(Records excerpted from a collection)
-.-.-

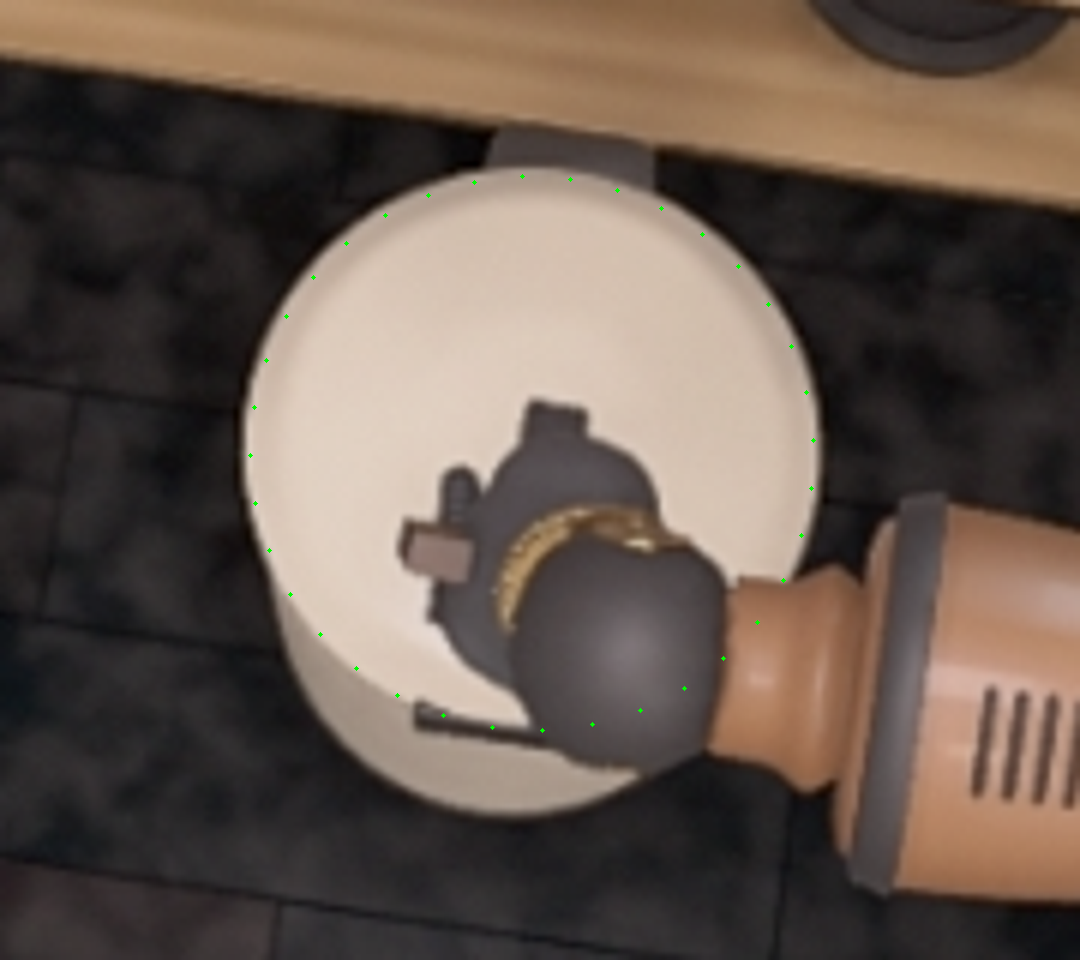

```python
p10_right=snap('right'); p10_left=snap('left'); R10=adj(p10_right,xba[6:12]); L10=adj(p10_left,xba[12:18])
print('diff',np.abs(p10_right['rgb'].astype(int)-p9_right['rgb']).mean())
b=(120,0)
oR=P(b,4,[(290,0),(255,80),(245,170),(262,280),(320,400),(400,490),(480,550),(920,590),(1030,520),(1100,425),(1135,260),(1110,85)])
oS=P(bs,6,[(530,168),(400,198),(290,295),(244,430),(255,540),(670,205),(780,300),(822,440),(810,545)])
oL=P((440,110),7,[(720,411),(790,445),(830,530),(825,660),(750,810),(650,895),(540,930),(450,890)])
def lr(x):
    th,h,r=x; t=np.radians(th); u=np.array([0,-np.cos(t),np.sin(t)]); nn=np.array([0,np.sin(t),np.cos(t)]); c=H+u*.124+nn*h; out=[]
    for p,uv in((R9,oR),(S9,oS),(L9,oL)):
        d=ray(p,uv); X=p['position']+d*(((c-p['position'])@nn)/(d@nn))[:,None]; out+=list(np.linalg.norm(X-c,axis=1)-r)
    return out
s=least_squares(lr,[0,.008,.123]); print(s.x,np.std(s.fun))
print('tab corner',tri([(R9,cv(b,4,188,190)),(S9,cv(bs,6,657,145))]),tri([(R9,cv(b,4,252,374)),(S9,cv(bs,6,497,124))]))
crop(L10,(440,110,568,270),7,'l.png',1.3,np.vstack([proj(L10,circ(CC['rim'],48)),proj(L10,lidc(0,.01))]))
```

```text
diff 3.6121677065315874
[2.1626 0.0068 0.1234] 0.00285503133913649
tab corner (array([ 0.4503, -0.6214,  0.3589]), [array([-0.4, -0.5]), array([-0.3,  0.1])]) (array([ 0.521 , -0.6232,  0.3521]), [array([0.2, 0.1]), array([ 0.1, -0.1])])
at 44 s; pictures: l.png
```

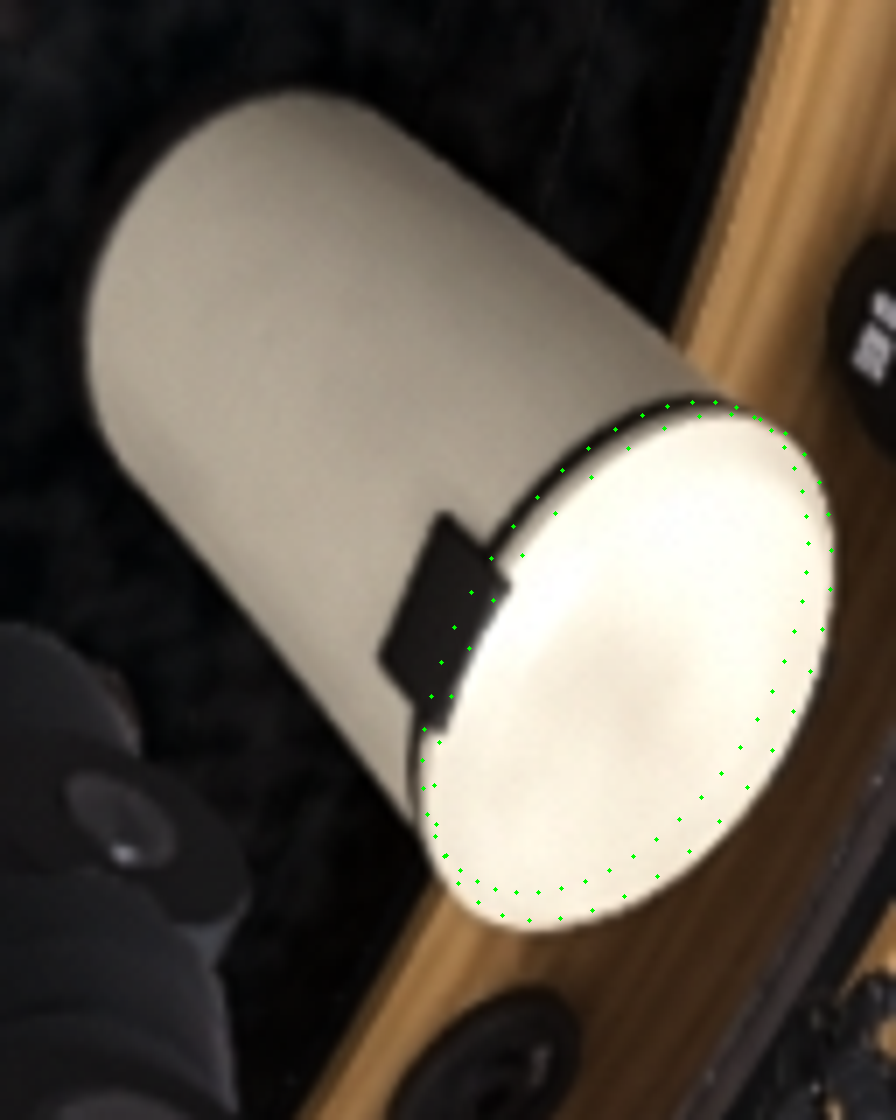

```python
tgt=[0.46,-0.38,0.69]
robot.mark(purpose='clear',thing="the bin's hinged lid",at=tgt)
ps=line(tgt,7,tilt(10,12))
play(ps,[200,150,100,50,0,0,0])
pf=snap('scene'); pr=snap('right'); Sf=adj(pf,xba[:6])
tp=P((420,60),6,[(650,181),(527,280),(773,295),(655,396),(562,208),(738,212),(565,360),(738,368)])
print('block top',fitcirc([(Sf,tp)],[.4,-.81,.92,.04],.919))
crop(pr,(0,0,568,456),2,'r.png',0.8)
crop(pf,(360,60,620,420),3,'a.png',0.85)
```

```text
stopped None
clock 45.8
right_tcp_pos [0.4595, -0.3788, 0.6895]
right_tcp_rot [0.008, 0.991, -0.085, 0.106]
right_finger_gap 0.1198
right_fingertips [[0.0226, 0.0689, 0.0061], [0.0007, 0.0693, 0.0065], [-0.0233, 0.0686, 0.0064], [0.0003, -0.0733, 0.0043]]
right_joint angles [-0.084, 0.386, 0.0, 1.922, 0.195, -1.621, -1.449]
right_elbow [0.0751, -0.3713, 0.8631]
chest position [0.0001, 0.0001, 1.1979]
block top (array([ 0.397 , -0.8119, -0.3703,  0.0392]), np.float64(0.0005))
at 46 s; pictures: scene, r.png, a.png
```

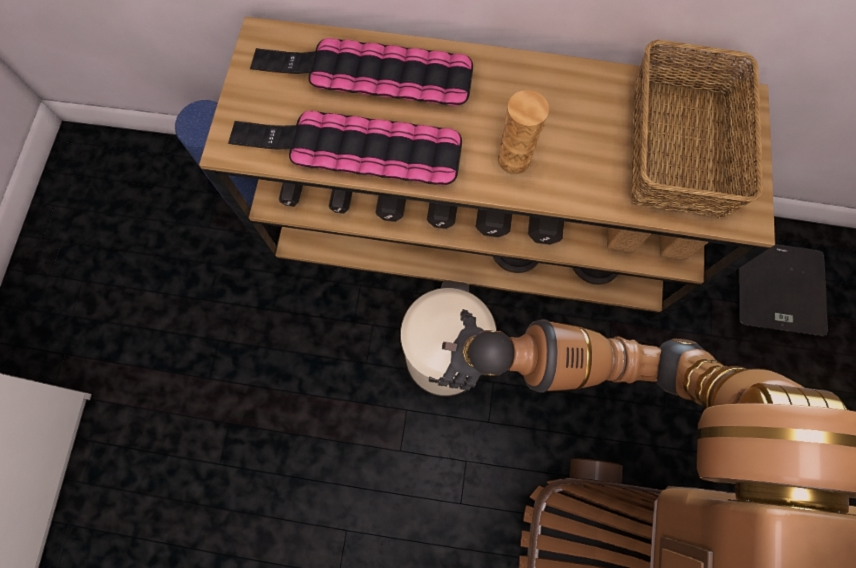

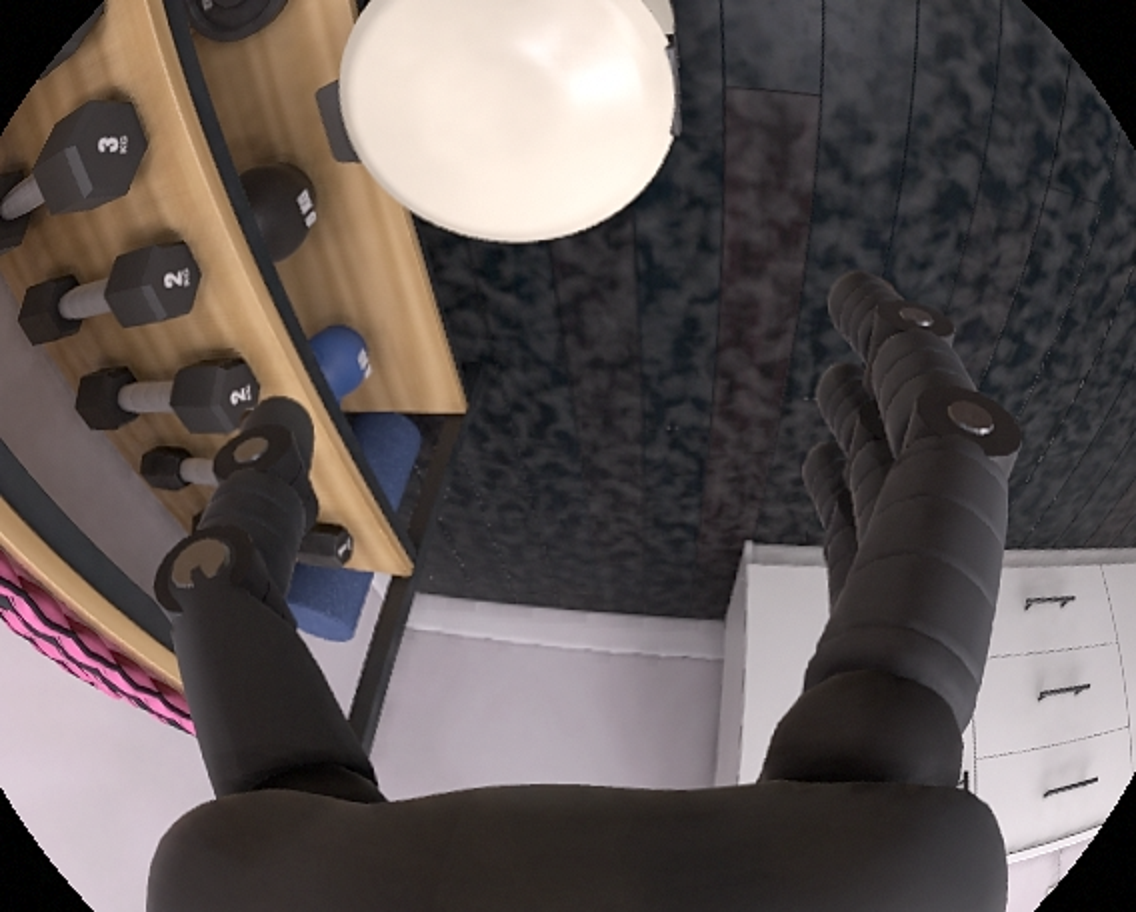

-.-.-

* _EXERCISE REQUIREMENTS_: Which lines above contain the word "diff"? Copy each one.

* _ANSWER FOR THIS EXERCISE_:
print('diff',np.abs(p10_right['rgb'].astype(int)-p9_right['rgb']).mean())
diff 3.6121677065315874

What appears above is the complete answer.